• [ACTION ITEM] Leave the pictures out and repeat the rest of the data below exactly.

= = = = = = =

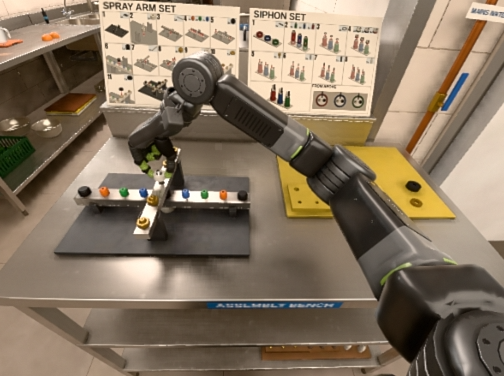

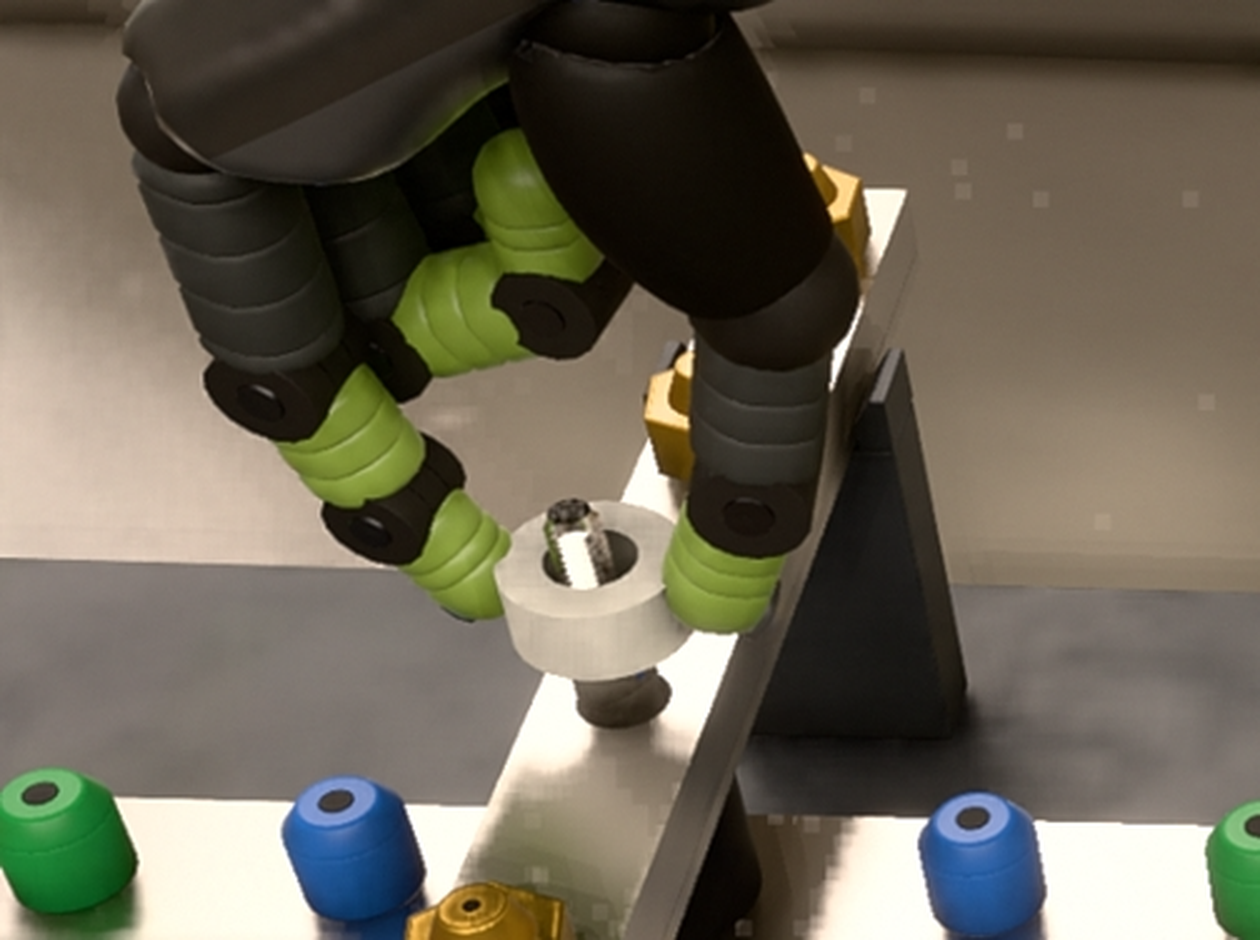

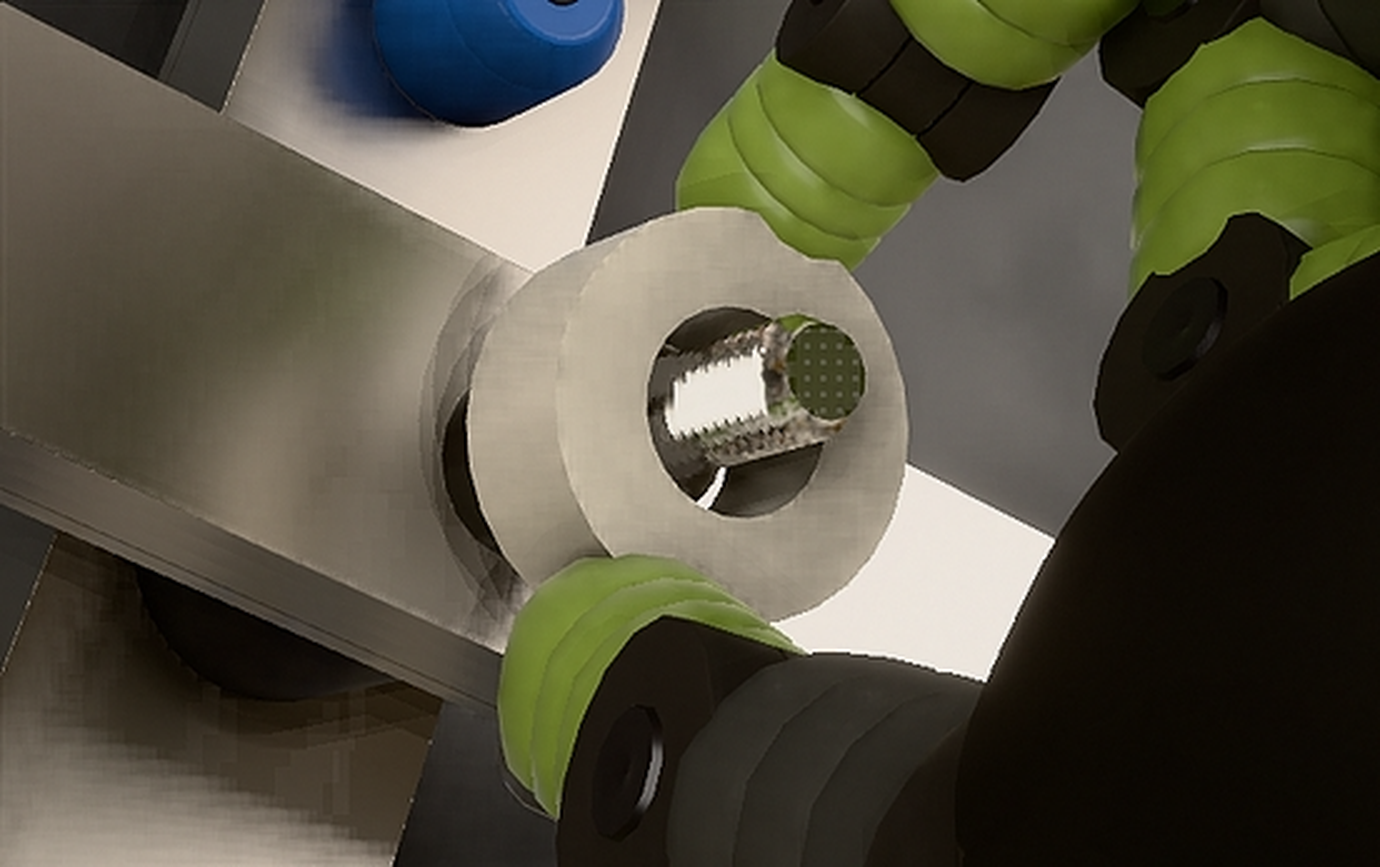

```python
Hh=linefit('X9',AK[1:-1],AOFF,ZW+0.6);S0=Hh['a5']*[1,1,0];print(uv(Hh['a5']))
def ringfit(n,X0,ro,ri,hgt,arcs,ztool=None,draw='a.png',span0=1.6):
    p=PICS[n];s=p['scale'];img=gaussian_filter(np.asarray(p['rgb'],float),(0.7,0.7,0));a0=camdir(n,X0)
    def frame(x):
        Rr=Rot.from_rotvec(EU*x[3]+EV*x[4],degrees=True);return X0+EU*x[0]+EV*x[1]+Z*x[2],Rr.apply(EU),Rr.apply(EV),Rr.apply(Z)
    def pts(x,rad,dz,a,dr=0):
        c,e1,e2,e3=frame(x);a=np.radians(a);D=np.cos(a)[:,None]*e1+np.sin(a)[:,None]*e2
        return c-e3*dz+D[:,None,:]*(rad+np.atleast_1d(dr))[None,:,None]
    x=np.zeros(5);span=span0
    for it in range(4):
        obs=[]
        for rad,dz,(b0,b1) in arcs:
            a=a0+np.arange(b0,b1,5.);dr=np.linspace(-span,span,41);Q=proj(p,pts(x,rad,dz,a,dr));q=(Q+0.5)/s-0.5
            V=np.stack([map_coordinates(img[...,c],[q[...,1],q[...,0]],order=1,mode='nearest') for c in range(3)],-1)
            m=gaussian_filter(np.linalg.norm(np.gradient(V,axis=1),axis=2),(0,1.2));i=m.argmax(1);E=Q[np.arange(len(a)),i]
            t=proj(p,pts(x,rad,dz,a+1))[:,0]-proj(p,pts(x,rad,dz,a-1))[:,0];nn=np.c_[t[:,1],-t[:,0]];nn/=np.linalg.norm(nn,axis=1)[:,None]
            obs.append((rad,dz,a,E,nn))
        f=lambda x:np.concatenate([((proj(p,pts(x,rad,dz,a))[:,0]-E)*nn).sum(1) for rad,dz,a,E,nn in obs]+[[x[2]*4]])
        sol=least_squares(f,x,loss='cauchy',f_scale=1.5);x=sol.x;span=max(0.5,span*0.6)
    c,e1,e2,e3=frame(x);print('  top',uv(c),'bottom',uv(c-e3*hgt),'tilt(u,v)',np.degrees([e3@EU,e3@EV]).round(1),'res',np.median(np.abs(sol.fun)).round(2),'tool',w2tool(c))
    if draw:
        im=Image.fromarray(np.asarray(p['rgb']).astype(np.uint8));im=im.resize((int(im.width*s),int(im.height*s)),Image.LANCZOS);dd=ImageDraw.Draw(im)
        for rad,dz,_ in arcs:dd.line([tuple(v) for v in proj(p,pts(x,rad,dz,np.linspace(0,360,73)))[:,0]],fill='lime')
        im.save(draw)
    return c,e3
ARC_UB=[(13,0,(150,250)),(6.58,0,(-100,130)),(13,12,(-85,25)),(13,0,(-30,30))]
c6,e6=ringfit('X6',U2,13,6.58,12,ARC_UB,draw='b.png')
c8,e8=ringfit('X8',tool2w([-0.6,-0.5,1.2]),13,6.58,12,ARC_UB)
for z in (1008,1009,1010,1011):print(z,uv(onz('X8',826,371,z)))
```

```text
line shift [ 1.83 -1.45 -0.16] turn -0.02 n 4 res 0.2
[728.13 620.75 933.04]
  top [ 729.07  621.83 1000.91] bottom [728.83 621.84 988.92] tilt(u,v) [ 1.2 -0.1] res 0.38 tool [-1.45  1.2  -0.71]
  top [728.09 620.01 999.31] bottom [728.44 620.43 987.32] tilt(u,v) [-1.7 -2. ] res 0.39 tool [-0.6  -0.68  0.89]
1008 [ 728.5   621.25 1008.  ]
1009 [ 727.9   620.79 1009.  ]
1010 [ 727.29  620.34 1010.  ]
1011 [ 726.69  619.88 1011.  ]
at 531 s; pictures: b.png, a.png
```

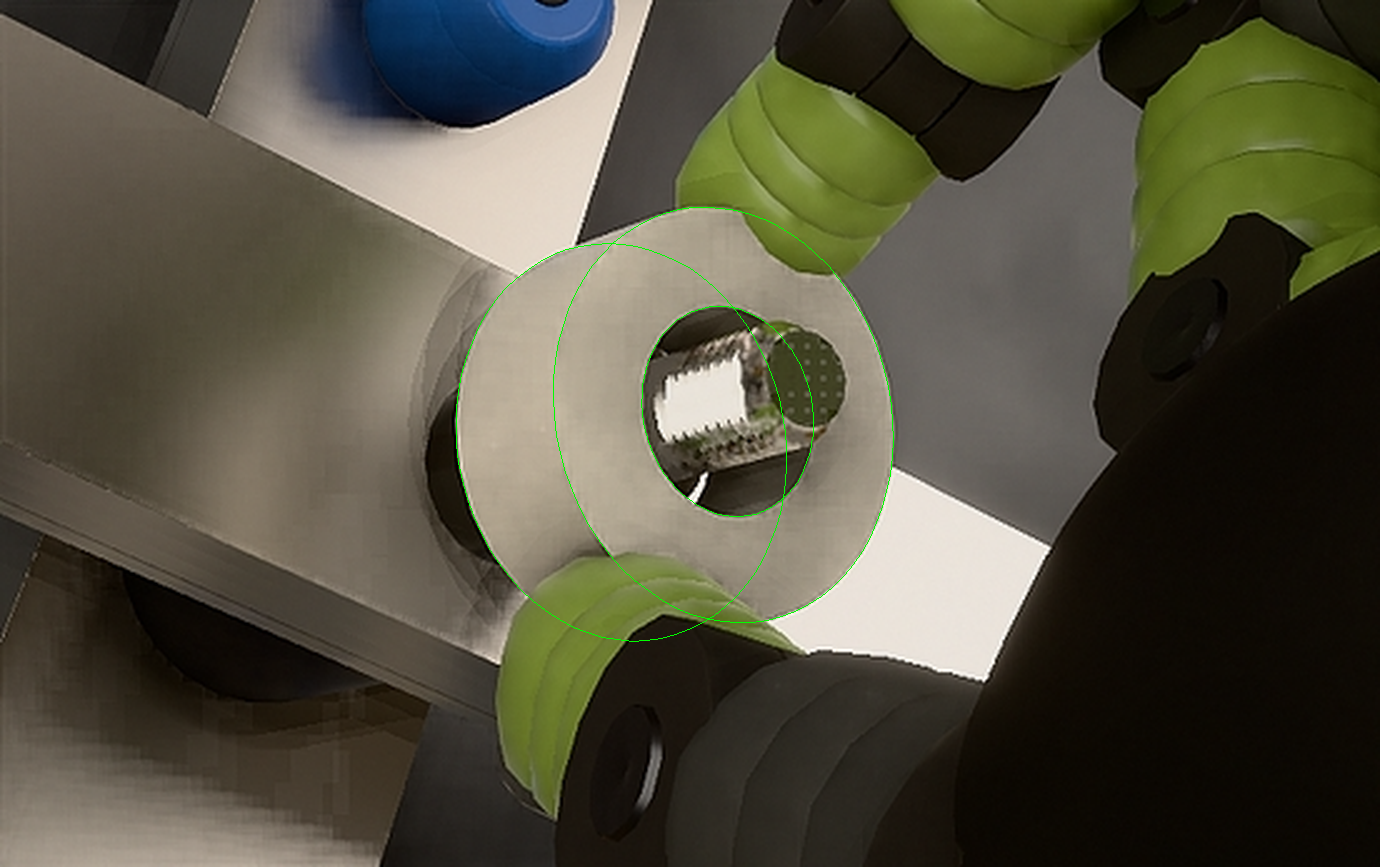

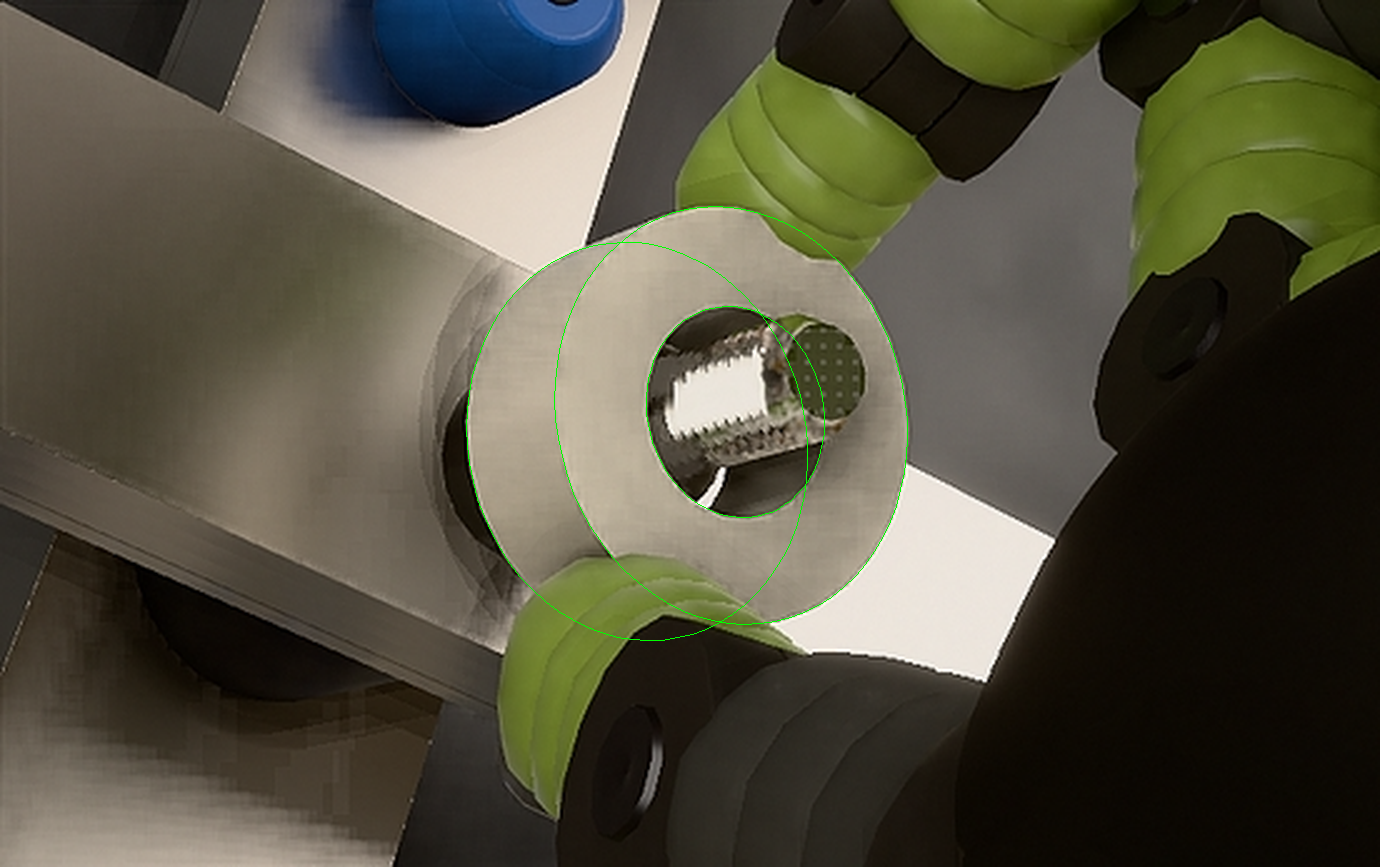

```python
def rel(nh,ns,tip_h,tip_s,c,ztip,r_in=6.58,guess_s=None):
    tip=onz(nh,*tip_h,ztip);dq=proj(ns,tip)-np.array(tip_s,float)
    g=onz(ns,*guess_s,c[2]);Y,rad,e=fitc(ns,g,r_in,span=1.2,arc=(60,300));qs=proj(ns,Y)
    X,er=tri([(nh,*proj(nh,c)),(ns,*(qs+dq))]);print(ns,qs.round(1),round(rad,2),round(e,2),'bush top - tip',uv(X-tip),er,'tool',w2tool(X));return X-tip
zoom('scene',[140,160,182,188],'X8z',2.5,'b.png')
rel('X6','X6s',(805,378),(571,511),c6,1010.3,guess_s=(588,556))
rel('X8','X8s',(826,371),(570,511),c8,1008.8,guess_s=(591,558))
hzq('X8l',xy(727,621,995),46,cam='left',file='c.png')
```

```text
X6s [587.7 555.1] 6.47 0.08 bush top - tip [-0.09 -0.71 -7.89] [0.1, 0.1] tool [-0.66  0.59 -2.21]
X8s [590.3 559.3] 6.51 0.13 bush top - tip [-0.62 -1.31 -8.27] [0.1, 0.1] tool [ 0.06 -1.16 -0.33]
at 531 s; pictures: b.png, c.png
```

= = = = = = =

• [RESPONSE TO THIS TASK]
```python
Hh=linefit('X9',AK[1:-1],AOFF,ZW+0.6);S0=Hh['a5']*[1,1,0];print(uv(Hh['a5']))
def ringfit(n,X0,ro,ri,hgt,arcs,ztool=None,draw='a.png',span0=1.6):
    p=PICS[n];s=p['scale'];img=gaussian_filter(np.asarray(p['rgb'],float),(0.7,0.7,0));a0=camdir(n,X0)
    def frame(x):
        Rr=Rot.from_rotvec(EU*x[3]+EV*x[4],degrees=True);return X0+EU*x[0]+EV*x[1]+Z*x[2],Rr.apply(EU),Rr.apply(EV),Rr.apply(Z)
    def pts(x,rad,dz,a,dr=0):
        c,e1,e2,e3=frame(x);a=np.radians(a);D=np.cos(a)[:,None]*e1+np.sin(a)[:,None]*e2
        return c-e3*dz+D[:,None,:]*(rad+np.atleast_1d(dr))[None,:,None]
    x=np.zeros(5);span=span0
    for it in range(4):
        obs=[]
        for rad,dz,(b0,b1) in arcs:
            a=a0+np.arange(b0,b1,5.);dr=np.linspace(-span,span,41);Q=proj(p,pts(x,rad,dz,a,dr));q=(Q+0.5)/s-0.5
            V=np.stack([map_coordinates(img[...,c],[q[...,1],q[...,0]],order=1,mode='nearest') for c in range(3)],-1)
            m=gaussian_filter(np.linalg.norm(np.gradient(V,axis=1),axis=2),(0,1.2));i=m.argmax(1);E=Q[np.arange(len(a)),i]
            t=proj(p,pts(x,rad,dz,a+1))[:,0]-proj(p,pts(x,rad,dz,a-1))[:,0];nn=np.c_[t[:,1],-t[:,0]];nn/=np.linalg.norm(nn,axis=1)[:,None]
            obs.append((rad,dz,a,E,nn))
        f=lambda x:np.concatenate([((proj(p,pts(x,rad,dz,a))[:,0]-E)*nn).sum(1) for rad,dz,a,E,nn in obs]+[[x[2]*4]])
        sol=least_squares(f,x,loss='cauchy',f_scale=1.5);x=sol.x;span=max(0.5,span*0.6)
    c,e1,e2,e3=frame(x);print('  top',uv(c),'bottom',uv(c-e3*hgt),'tilt(u,v)',np.degrees([e3@EU,e3@EV]).round(1),'res',np.median(np.abs(sol.fun)).round(2),'tool',w2tool(c))
    if draw:
        im=Image.fromarray(np.asarray(p['rgb']).astype(np.uint8));im=im.resize((int(im.width*s),int(im.height*s)),Image.LANCZOS);dd=ImageDraw.Draw(im)
        for rad,dz,_ in arcs:dd.line([tuple(v) for v in proj(p,pts(x,rad,dz,np.linspace(0,360,73)))[:,0]],fill='lime')
        im.save(draw)
    return c,e3
ARC_UB=[(13,0,(150,250)),(6.58,0,(-100,130)),(13,12,(-85,25)),(13,0,(-30,30))]
c6,e6=ringfit('X6',U2,13,6.58,12,ARC_UB,draw='b.png')
c8,e8=ringfit('X8',tool2w([-0.6,-0.5,1.2]),13,6.58,12,ARC_UB)
for z in (1008,1009,1010,1011):print(z,uv(onz('X8',826,371,z)))
```

```text
line shift [ 1.83 -1.45 -0.16] turn -0.02 n 4 res 0.2
[728.13 620.75 933.04]
  top [ 729.07  621.83 1000.91] bottom [728.83 621.84 988.92] tilt(u,v) [ 1.2 -0.1] res 0.38 tool [-1.45  1.2  -0.71]
  top [728.09 620.01 999.31] bottom [728.44 620.43 987.32] tilt(u,v) [-1.7 -2. ] res 0.39 tool [-0.6  -0.68  0.89]
1008 [ 728.5   621.25 1008.  ]
1009 [ 727.9   620.79 1009.  ]
1010 [ 727.29  620.34 1010.  ]
1011 [ 726.69  619.88 1011.  ]
at 531 s; pictures: b.png, a.png
```



```python
def rel(nh,ns,tip_h,tip_s,c,ztip,r_in=6.58,guess_s=None):
    tip=onz(nh,*tip_h,ztip);dq=proj(ns,tip)-np.array(tip_s,float)
    g=onz(ns,*guess_s,c[2]);Y,rad,e=fitc(ns,g,r_in,span=1.2,arc=(60,300));qs=proj(ns,Y)
    X,er=tri([(nh,*proj(nh,c)),(ns,*(qs+dq))]);print(ns,qs.round(1),round(rad,2),round(e,2),'bush top - tip',uv(X-tip),er,'tool',w2tool(X));return X-tip
zoom('scene',[140,160,182,188],'X8z',2.5,'b.png')
rel('X6','X6s',(805,378),(571,511),c6,1010.3,guess_s=(588,556))
rel('X8','X8s',(826,371),(570,511),c8,1008.8,guess_s=(591,558))
hzq('X8l',xy(727,621,995),46,cam='left',file='c.png')
```

```text
X6s [587.7 555.1] 6.47 0.08 bush top - tip [-0.09 -0.71 -7.89] [0.1, 0.1] tool [-0.66  0.59 -2.21]
X8s [590.3 559.3] 6.51 0.13 bush top - tip [-0.62 -1.31 -8.27] [0.1, 0.1] tool [ 0.06 -1.16 -0.33]
at 531 s; pictures: b.png, c.png
```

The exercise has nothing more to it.